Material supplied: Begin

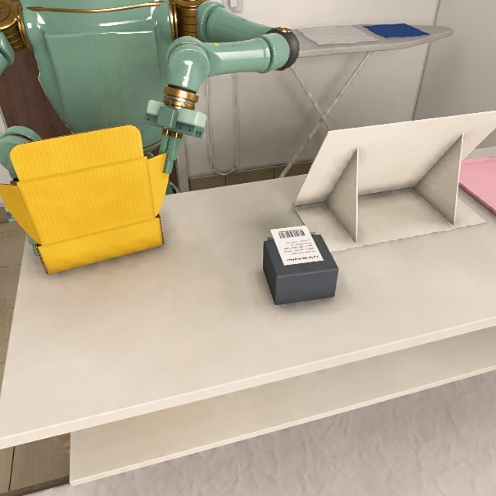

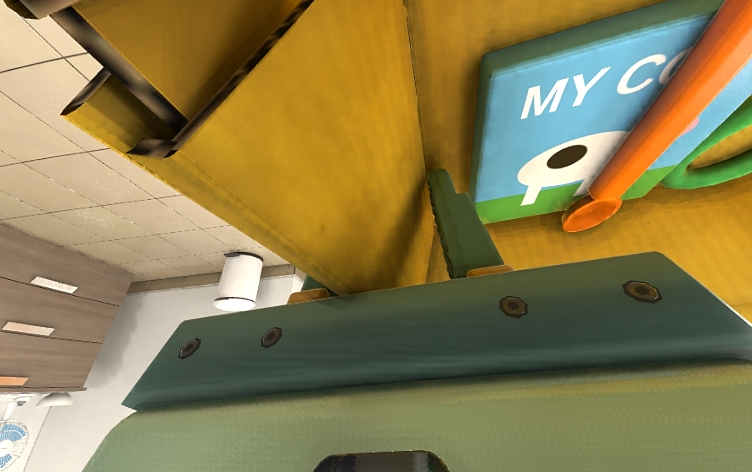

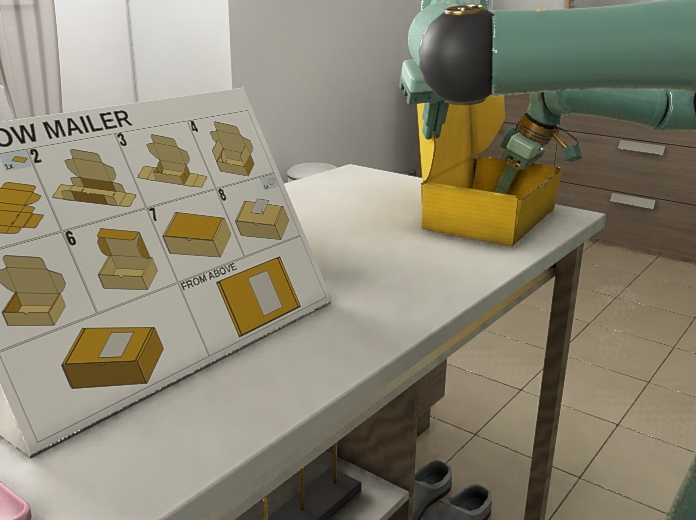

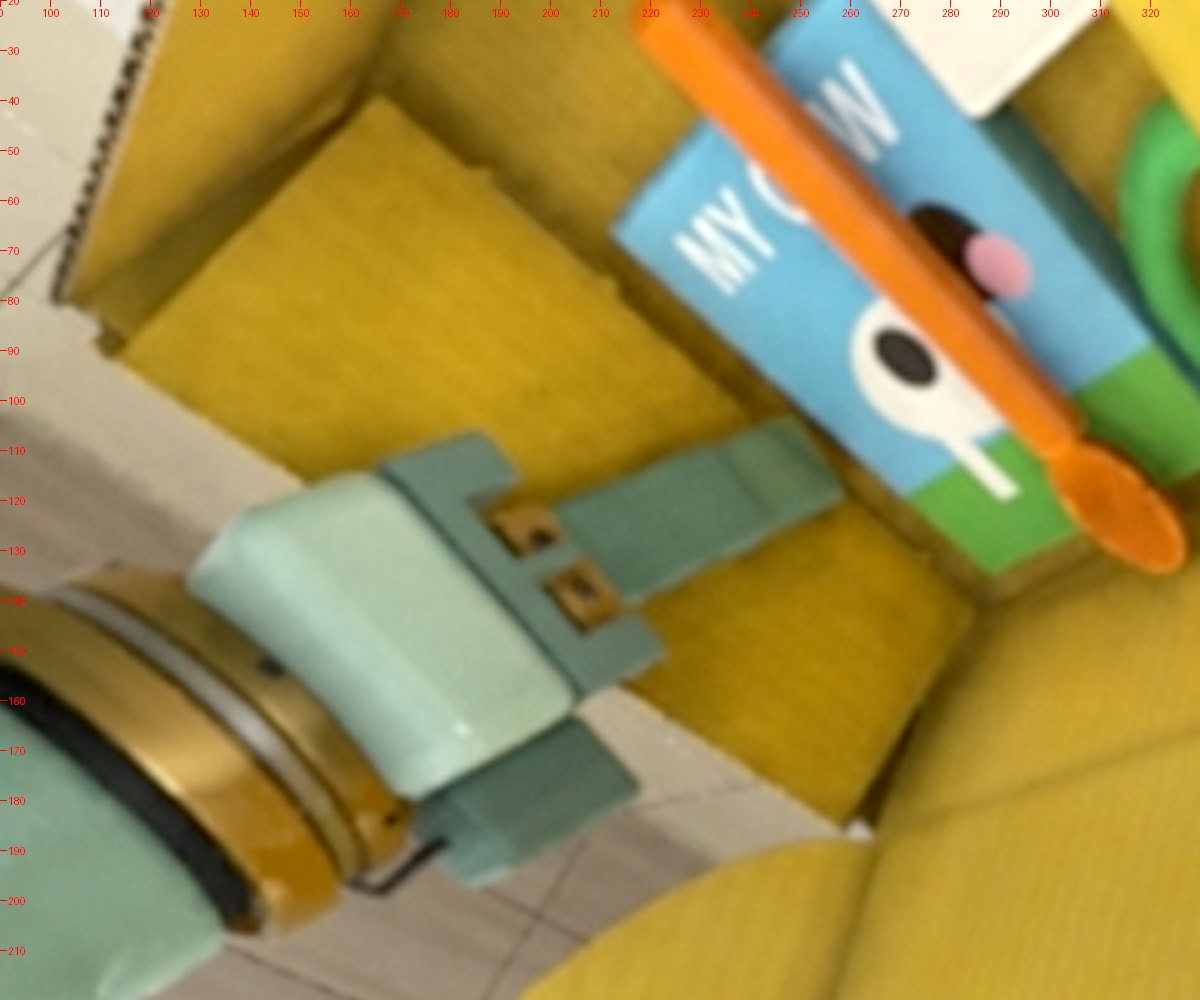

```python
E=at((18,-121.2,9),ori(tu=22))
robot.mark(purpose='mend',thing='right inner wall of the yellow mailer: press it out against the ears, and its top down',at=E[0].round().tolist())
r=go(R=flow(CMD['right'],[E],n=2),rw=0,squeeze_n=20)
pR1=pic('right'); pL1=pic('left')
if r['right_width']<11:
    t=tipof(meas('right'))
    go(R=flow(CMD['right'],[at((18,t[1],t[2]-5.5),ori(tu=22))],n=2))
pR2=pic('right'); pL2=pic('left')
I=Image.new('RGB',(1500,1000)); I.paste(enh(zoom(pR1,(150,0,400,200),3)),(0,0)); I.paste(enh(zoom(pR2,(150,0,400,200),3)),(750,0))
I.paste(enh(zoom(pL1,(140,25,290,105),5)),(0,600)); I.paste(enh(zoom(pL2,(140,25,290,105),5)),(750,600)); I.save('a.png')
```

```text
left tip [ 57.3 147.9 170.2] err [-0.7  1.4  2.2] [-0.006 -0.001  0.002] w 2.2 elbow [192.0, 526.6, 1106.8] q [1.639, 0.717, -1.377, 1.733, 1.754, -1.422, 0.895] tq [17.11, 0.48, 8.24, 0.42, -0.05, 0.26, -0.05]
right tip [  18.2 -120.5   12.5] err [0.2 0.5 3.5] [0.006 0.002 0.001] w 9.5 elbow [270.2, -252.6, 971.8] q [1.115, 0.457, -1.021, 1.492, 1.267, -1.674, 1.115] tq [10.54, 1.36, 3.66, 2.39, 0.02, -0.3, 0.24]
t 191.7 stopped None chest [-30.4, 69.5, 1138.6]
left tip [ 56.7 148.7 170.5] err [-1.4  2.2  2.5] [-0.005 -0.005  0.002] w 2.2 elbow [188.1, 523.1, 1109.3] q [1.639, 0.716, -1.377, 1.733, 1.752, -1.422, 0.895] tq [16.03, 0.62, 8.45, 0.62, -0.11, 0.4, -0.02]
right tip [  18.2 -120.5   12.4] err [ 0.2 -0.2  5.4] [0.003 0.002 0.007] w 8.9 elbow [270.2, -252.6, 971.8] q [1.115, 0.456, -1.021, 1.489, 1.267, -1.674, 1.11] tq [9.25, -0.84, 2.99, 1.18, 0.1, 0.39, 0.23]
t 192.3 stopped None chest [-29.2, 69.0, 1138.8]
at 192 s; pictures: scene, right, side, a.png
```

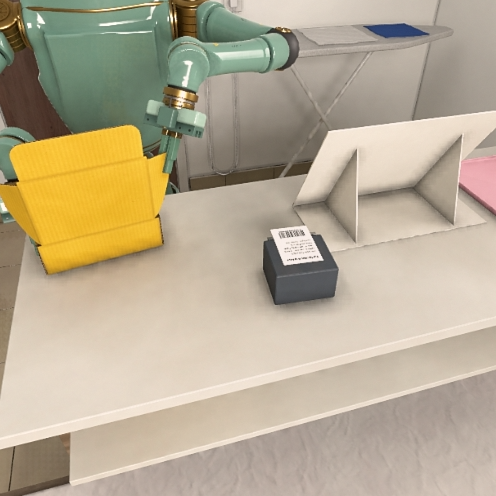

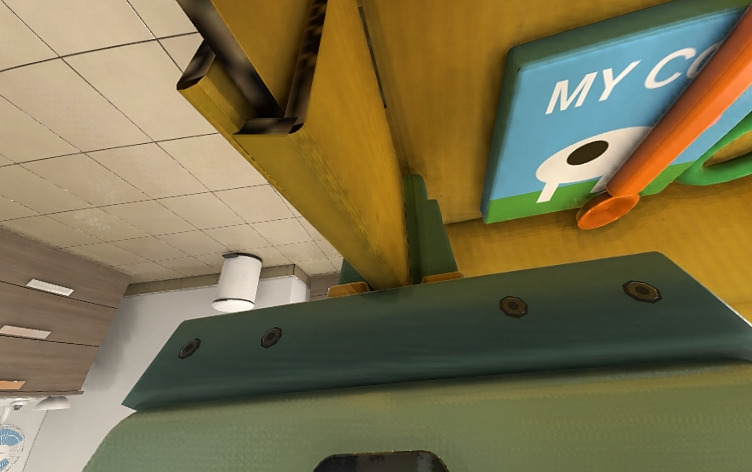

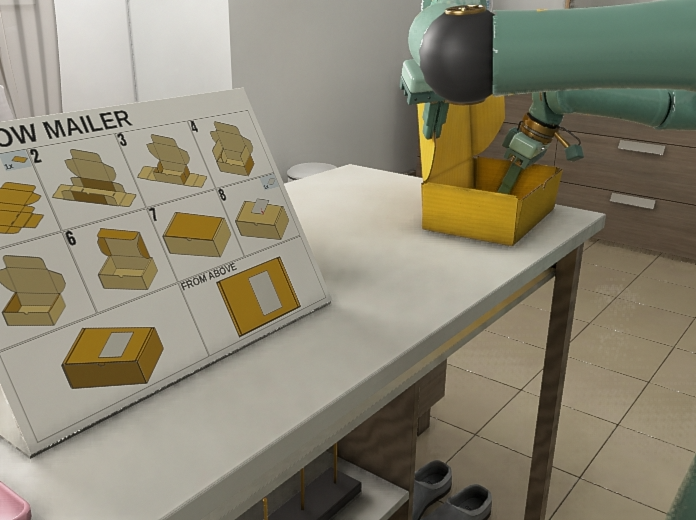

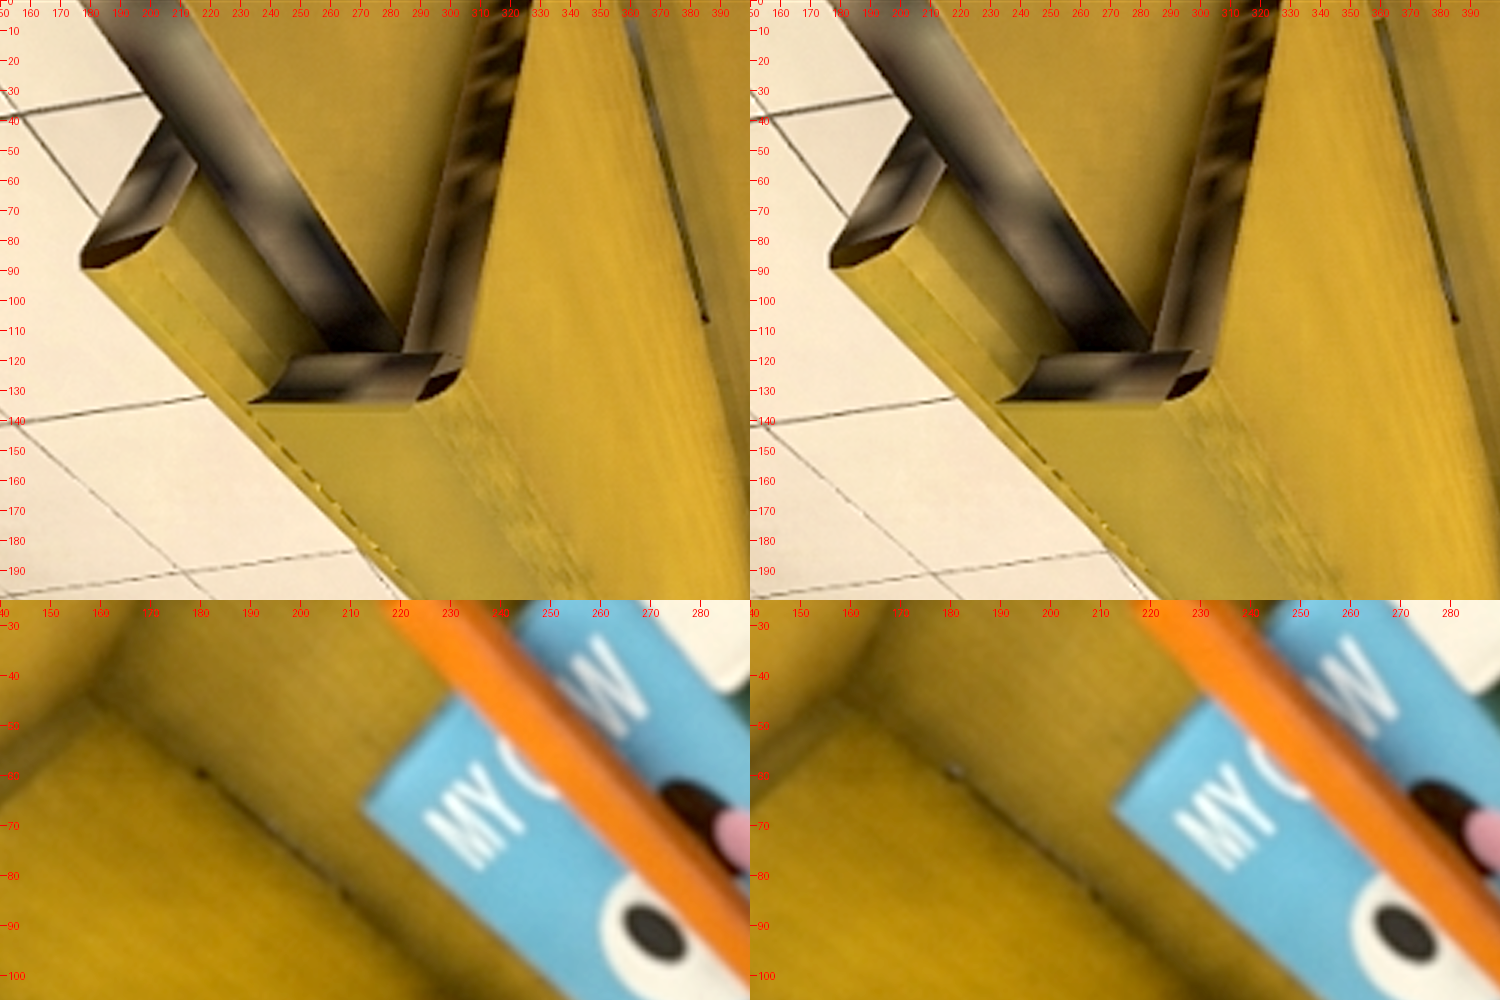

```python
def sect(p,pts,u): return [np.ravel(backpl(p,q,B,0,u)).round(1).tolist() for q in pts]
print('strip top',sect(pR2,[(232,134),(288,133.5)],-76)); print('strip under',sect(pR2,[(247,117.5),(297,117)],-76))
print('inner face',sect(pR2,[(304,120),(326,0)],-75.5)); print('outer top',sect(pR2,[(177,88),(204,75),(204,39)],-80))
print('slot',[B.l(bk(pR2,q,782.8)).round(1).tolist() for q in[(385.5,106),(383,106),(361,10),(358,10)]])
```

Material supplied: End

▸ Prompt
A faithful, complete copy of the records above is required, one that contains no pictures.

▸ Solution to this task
```python
E=at((18,-121.2,9),ori(tu=22))
robot.mark(purpose='mend',thing='right inner wall of the yellow mailer: press it out against the ears, and its top down',at=E[0].round().tolist())
r=go(R=flow(CMD['right'],[E],n=2),rw=0,squeeze_n=20)
pR1=pic('right'); pL1=pic('left')
if r['right_width']<11:
    t=tipof(meas('right'))
    go(R=flow(CMD['right'],[at((18,t[1],t[2]-5.5),ori(tu=22))],n=2))
pR2=pic('right'); pL2=pic('left')
I=Image.new('RGB',(1500,1000)); I.paste(enh(zoom(pR1,(150,0,400,200),3)),(0,0)); I.paste(enh(zoom(pR2,(150,0,400,200),3)),(750,0))
I.paste(enh(zoom(pL1,(140,25,290,105),5)),(0,600)); I.paste(enh(zoom(pL2,(140,25,290,105),5)),(750,600)); I.save('a.png')
```

```text
left tip [ 57.3 147.9 170.2] err [-0.7  1.4  2.2] [-0.006 -0.001  0.002] w 2.2 elbow [192.0, 526.6, 1106.8] q [1.639, 0.717, -1.377, 1.733, 1.754, -1.422, 0.895] tq [17.11, 0.48, 8.24, 0.42, -0.05, 0.26, -0.05]
right tip [  18.2 -120.5   12.5] err [0.2 0.5 3.5] [0.006 0.002 0.001] w 9.5 elbow [270.2, -252.6, 971.8] q [1.115, 0.457, -1.021, 1.492, 1.267, -1.674, 1.115] tq [10.54, 1.36, 3.66, 2.39, 0.02, -0.3, 0.24]
t 191.7 stopped None chest [-30.4, 69.5, 1138.6]
left tip [ 56.7 148.7 170.5] err [-1.4  2.2  2.5] [-0.005 -0.005  0.002] w 2.2 elbow [188.1, 523.1, 1109.3] q [1.639, 0.716, -1.377, 1.733, 1.752, -1.422, 0.895] tq [16.03, 0.62, 8.45, 0.62, -0.11, 0.4, -0.02]
right tip [  18.2 -120.5   12.4] err [ 0.2 -0.2  5.4] [0.003 0.002 0.007] w 8.9 elbow [270.2, -252.6, 971.8] q [1.115, 0.456, -1.021, 1.489, 1.267, -1.674, 1.11] tq [9.25, -0.84, 2.99, 1.18, 0.1, 0.39, 0.23]
t 192.3 stopped None chest [-29.2, 69.0, 1138.8]
at 192 s; pictures: scene, right, side, a.png
```





```python
def sect(p,pts,u): return [np.ravel(backpl(p,q,B,0,u)).round(1).tolist() for q in pts]
print('strip top',sect(pR2,[(232,134),(288,133.5)],-76)); print('strip under',sect(pR2,[(247,117.5),(297,117)],-76))
print('inner face',sect(pR2,[(304,120),(326,0)],-75.5)); print('outer top',sect(pR2,[(177,88),(204,75),(204,39)],-80))
print('slot',[B.l(bk(pR2,q,782.8)).round(1).tolist() for q in[(385.5,106),(383,106),(361,10),(358,10)]])
```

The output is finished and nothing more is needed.